Whereas the exterior design still looks good, the outdated interior is another story. The 7.0-inch touchscreen uses Toyota’s old infotainment system, so you don’t get Apple CarPlay or Android Auto. The seating position is a bit weird, forcing your legs to stand more upright than relaxed. Christian, Scott, and I complained about the lack of headroom in the front; we all hit our heads when leaning over to see an obstacle during our off-roading. “Couple the headroom issue with the Toyota’s uncomfortable carlike seating position and barely telescoping steering wheel, and you’ve got an overlander that I frankly don’t want to spend a lot of time in,” Christian said. We also found that the rear seats aren’t very versatile. Instead of folding up, the seat cushions fold forward, taking up more space. This was inconvenient when we put our gear in the second row, as we had to play Tetris to accommodate our equipment.
As with all updated Toyota models, the Taco TRD Pro comes with many standard safety features. Radar cruise control, lane departure mitigation with alert, a pre-collision system with pedestrian detection, blind-spot monitoring with rear cross-traffic alert, and automatic high-beams come standard.
As far as on-road driving dynamics, the Tacoma offers a smooth ride. During our trip we had five spare tires in the bed, which added some weight and probably helped with the smooth ride. The engine still felt like it had good punch, and the transmission held gears longer.
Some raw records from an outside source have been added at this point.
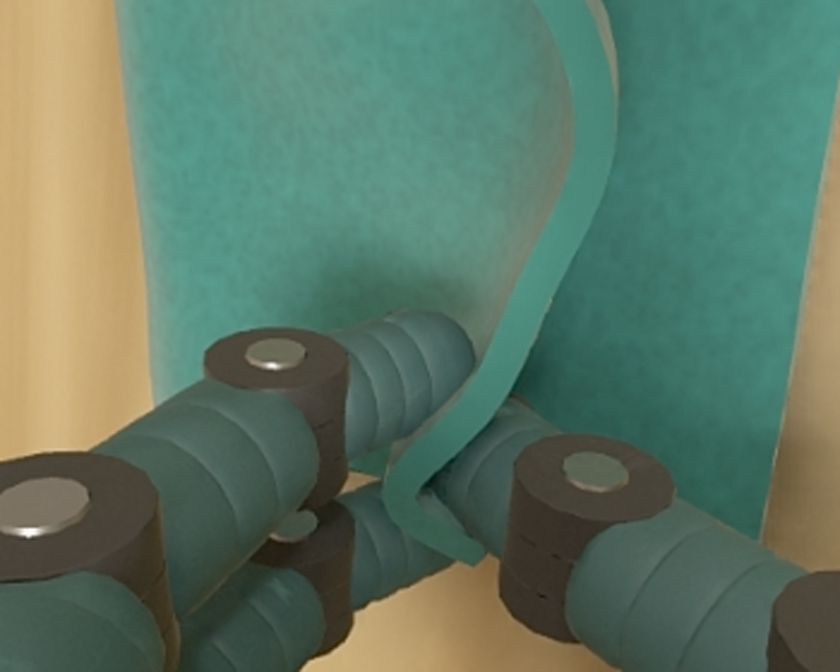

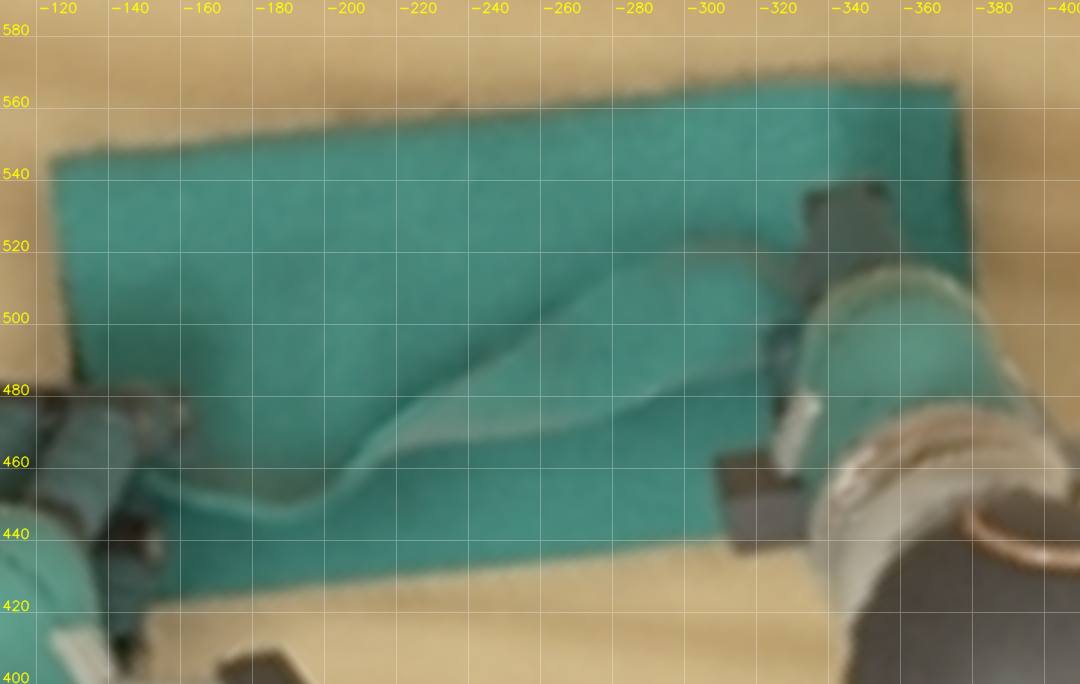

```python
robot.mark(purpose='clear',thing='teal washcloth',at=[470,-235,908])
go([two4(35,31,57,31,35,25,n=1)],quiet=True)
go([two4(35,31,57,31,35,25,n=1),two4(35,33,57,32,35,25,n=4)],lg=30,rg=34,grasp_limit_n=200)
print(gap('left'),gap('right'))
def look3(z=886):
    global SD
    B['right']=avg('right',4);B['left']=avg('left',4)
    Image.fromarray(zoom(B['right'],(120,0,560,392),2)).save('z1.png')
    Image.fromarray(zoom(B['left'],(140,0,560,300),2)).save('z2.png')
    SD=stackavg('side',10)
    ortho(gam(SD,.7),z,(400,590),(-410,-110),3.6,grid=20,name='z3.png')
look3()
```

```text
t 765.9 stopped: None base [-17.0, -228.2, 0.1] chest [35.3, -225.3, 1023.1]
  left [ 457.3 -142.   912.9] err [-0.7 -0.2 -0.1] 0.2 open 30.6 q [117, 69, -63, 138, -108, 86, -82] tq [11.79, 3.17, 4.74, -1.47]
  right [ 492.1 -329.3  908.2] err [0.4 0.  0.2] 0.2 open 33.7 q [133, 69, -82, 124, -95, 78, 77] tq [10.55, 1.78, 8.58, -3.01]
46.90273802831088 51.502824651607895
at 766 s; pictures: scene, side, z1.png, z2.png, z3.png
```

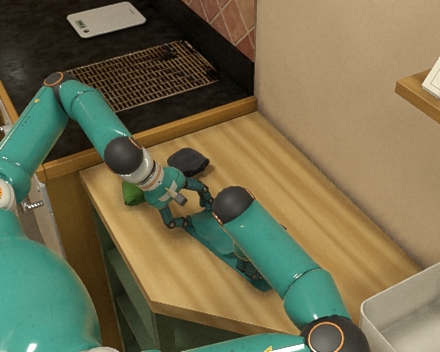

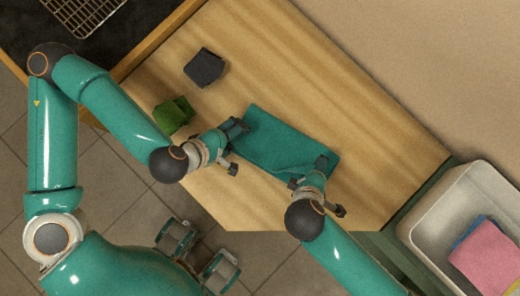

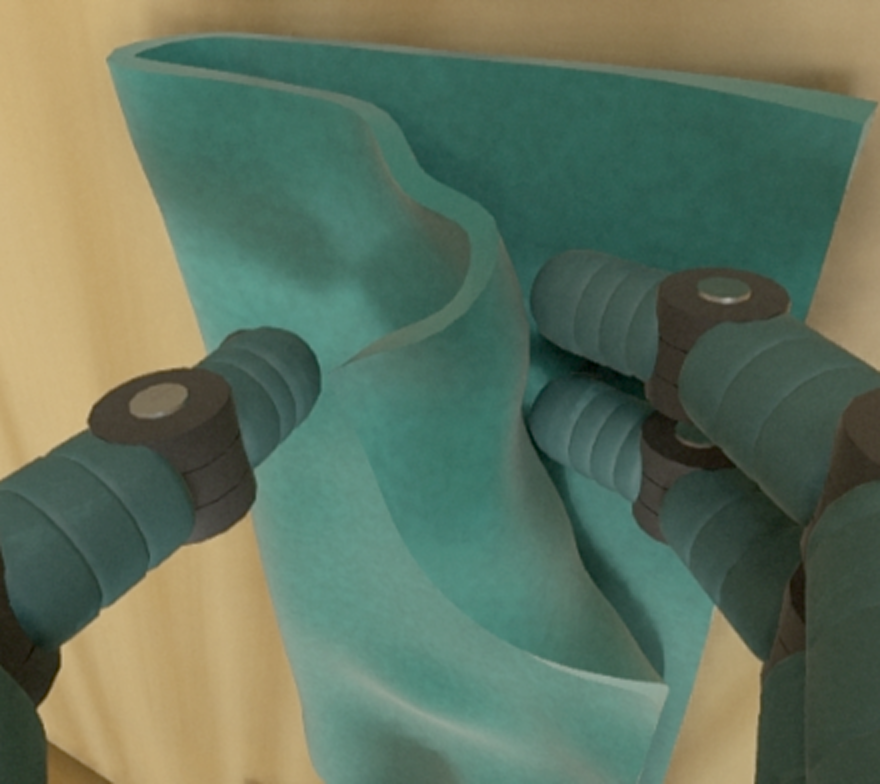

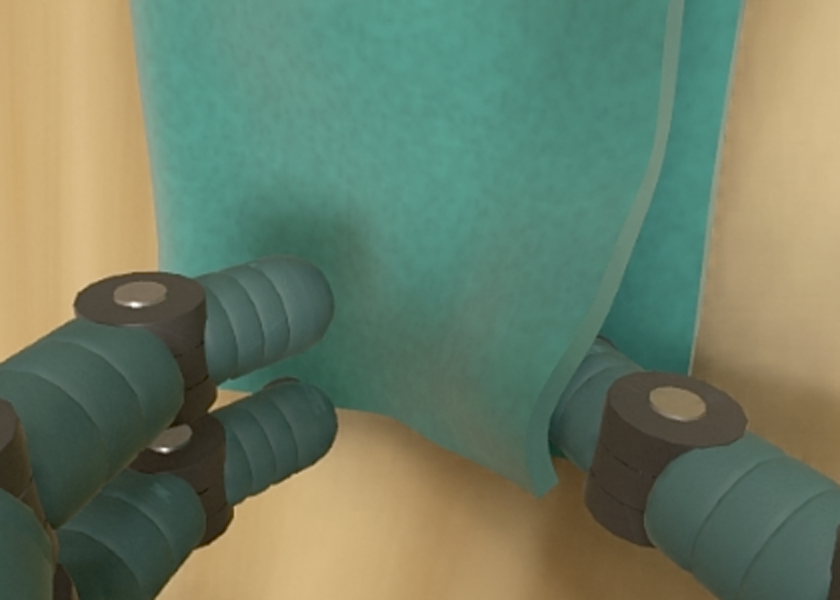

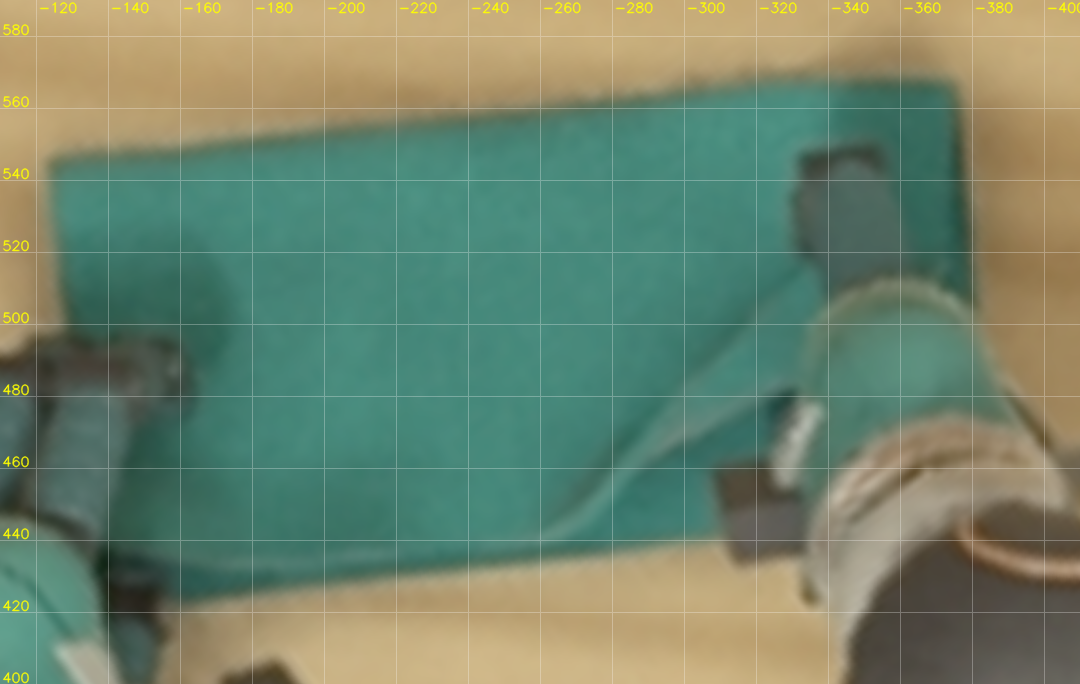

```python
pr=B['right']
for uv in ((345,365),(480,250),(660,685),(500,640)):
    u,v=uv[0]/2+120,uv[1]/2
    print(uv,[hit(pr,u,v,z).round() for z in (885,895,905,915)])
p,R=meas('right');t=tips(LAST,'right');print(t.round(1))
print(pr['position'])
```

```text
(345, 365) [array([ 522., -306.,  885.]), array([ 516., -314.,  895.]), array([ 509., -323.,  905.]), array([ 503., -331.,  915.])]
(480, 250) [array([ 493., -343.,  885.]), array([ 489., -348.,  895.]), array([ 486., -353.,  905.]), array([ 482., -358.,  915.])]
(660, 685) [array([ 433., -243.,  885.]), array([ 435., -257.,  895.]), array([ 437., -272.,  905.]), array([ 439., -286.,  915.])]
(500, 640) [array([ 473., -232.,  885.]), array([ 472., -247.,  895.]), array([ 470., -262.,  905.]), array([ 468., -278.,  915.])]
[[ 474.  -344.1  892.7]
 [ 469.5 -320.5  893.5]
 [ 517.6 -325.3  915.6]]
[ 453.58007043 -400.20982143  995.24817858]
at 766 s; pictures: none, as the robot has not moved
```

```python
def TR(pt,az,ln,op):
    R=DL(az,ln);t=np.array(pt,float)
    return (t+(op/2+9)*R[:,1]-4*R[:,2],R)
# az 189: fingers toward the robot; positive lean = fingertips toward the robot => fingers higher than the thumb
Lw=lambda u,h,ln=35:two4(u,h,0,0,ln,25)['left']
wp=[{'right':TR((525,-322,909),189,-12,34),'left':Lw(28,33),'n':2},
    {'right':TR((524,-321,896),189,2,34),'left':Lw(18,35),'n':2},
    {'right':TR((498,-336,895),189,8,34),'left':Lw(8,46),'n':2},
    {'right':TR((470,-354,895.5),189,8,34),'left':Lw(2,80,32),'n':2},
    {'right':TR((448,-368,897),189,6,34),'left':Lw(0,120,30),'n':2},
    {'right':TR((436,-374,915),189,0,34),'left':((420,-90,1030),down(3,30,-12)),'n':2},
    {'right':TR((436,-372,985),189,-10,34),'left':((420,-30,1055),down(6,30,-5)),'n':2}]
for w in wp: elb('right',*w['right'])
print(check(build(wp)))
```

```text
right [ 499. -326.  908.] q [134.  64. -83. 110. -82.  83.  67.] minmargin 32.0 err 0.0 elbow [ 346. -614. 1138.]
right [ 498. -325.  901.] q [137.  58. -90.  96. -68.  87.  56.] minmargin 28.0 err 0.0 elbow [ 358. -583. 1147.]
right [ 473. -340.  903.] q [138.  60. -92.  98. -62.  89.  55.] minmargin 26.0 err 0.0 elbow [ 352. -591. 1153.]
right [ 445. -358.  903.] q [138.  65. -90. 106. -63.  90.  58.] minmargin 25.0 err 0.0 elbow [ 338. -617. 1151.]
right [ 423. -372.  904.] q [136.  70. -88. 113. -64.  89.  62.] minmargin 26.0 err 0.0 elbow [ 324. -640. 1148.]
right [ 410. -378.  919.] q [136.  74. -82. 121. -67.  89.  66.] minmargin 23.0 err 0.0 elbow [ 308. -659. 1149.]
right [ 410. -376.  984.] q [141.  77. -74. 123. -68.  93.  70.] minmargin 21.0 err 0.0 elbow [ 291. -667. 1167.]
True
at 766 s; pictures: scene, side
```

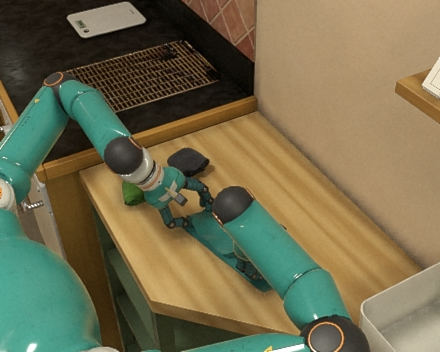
The cabin is mostly quiet, though there is some noise from the engine and transmission.
For $51,150, the 2019 Tacoma TRD Pro isn’t cheap, but that’s where most of the midsize trucks stand today. What really stood out is the Taco’s capability in the desert, where it delivered a smooth ride and good power. “This truck is perfectly capable and has good base off-road dimensions and specs, so I completely understand why it’s the basis for so many overland builds,” Christian said. The Taco has its flaws, but the desert is where it truly feels at home.